Ava finally laughed out loud. “No one’s offering, Deda!”
“You need to offer,” Deda said. “We work on that.”
“We will not work on that!” Tata objected. “Ava, don’t listen to him!”
They made her feel better. She happily munched her apple and imagined Cade going home to a posh apartment and dignified greeting from a willowy blond mother, in place of the compact earthy ex-pats in her own kitchen.
Cade’s mother was thin and blond, but only average height. She was also passed out on the couch when he quietly let himself in.
The news played on the TV, and he paused to watch. The new Calm Act legislation was erecting ‘epidemic control borders’ around the New York metro area, as well as the new ‘migration control borders’ between states. The news still failed to provide maps showing where exactly these borders would go. A ticker tape news feed at the bottom confirmed a third hurricane hit Houston. The FEMA and CDC coffers were empty. The Federal government had no relief to offer Houston.
The talking heads of the moment were discussing how seriously New Yorkers should take that ‘epidemic’ part. Should they stock up on medication?
They should get out of New York, Cade thought, and clicked off the TV. Not exactly an option open to him before graduation. In June he’d be out of here like a bat out of hell.
His fingers itched to wake his mother and get her safe to bed. But he left it at gently brushing her hair out of her troubled face.
She’s not your responsibility, Cade, they told him. Besides, she’d survived all summer, and all day without him. He left 15 hours ago for school.
He retreated to his stark bedroom with his book bag. First he faked his mom’s signature on the sheaf of beginning-of-term paperwork. He snapped a picture of the tuition invoice and emailed the reminder to Dad. Then he dug into his first night’s homework for 3 AP courses this year – Advanced Placement. His first impression was that the teachers wanted to scare students away from the college-credit workload. As he dug in, he changed his mind. These assignments were teasers, a promise of fascinating material to come. The courses were right up his alley.
Between Statistics and Environmental Science, he spared a thought for the girl. Ava was shy, and seemed awfully young. Pretty, though. It would be nice to have a girlfriend who was into karate as much as he was. But it wasn’t as though he had time for that.
CHAPTER 2
September 26, E-Day minus 73.
“Thank you!” Ava said, bashfully accepting half of Cade’s calzone.
Does it count as letting a guy pay for your meal, if you eat half of his? Ava yet again mourned her lack of a social circle in the city. Surely by her age she should have learned the etiquette of the not-a-date by osmosis. Or is it a date?
Cade affably sat on Ava’s scrap of brick wall. He set down two bottles of fruit tea between them. “You pick,” he offered. “I like either.”

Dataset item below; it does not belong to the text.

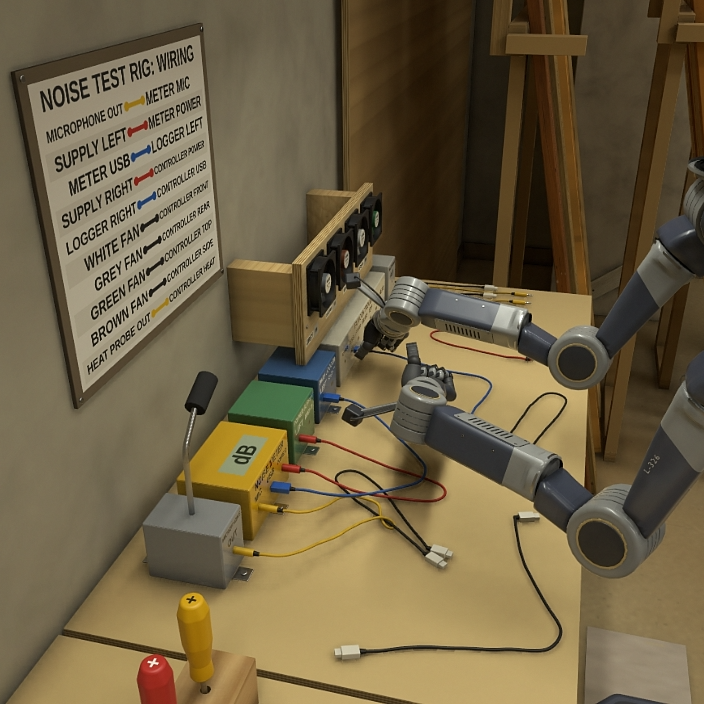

The pizzeria takeout window was a mob scene, so he’d left her to choose a place to sit in the street median park while he grabbed lunch.

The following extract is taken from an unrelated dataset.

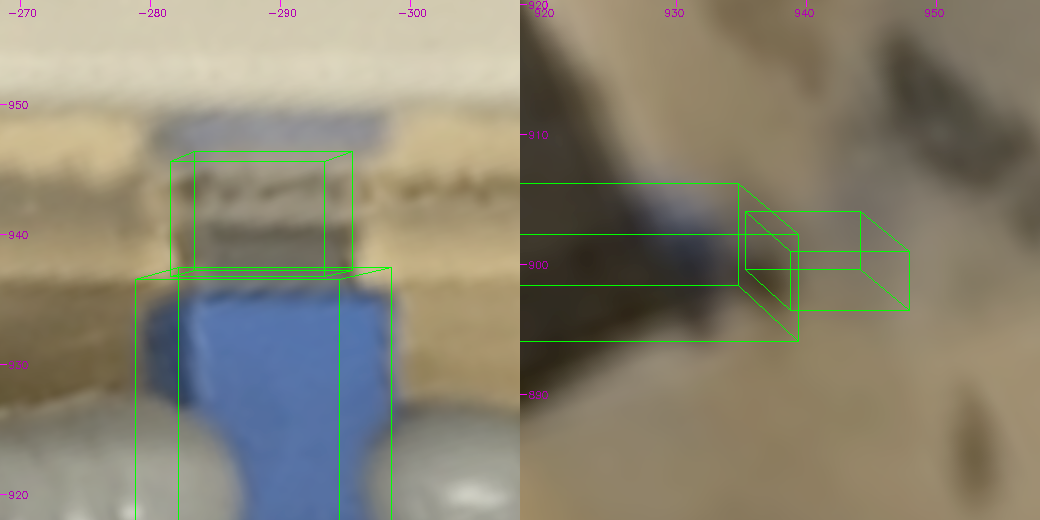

I could ask him if it’s a date, Ava pondered. And decided…peach tea. “What’s a mikan?” she asked, studying the other bottle. She didn’t choose it because if she hated it, she’d have to drink it anyway or be mortified, and food was expensive. Too expensive to accept even if this is a date. Or is it OK? If he can afford it?
“Like a Japanese tangerine.”
Ava nodded faintly as though enlightened, though her brow crumpled. She’d heard the word tangerine before. My English sucks…
Cade’s smile grew crooked. “Wow, Ava. What did I do to offend you?” He took a swig of his mikan-flavored tea, looking more amused than concerned.
“I just, um, you buying me lunch…” Ava stammered.
“I bought me lunch,” he pointed out. He leaned closer to confide, “So we could avoid an awkward conversation. About whether this was a date.”
She grinned guiltily and covered it with a big bite of the steaming cheese-filled pizza roll, feeling her face flush.